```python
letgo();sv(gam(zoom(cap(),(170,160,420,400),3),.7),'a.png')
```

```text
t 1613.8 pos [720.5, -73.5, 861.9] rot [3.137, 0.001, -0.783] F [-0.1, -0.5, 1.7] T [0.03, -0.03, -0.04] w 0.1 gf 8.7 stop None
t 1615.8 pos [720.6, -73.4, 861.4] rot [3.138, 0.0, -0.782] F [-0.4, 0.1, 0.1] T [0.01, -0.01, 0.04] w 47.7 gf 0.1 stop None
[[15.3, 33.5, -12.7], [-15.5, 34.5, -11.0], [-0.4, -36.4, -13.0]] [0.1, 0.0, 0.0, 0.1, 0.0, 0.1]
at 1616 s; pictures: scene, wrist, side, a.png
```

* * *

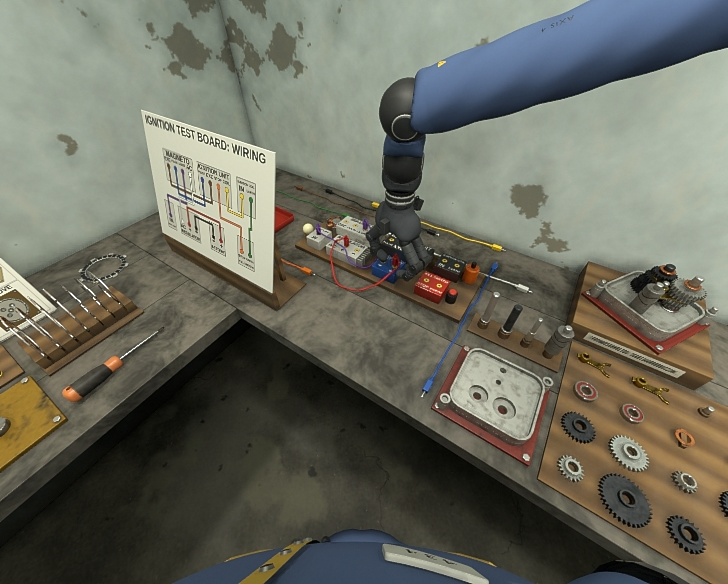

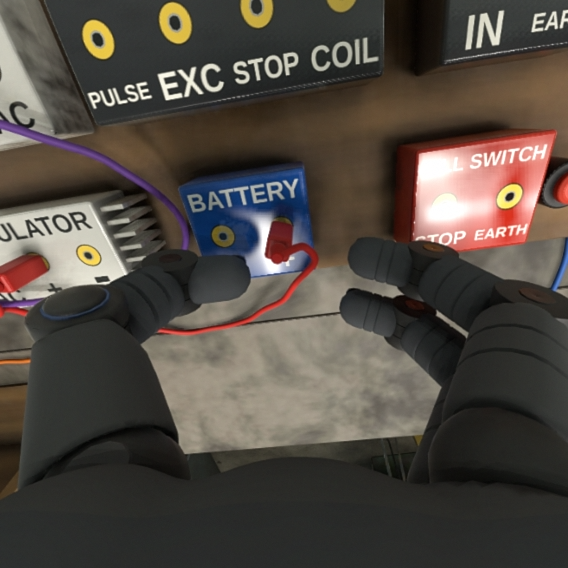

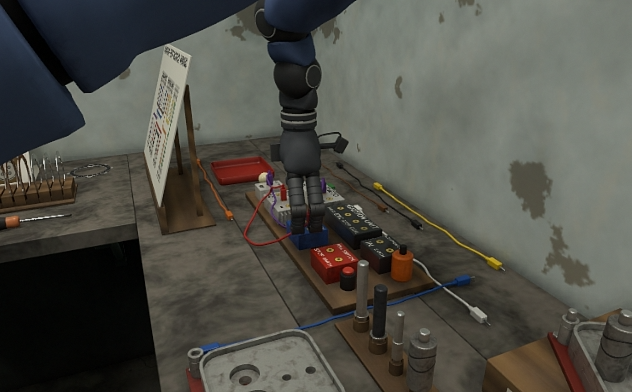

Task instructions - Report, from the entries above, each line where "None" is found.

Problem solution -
t 1613.8 pos [720.5, -73.5, 861.9] rot [3.137, 0.001, -0.783] F [-0.1, -0.5, 1.7] T [0.03, -0.03, -0.04] w 0.1 gf 8.7 stop None
t 1615.8 pos [720.6, -73.4, 861.4] rot [3.138, 0.0, -0.782] F [-0.4, 0.1, 0.1] T [0.01, -0.01, 0.04] w 47.7 gf 0.1 stop None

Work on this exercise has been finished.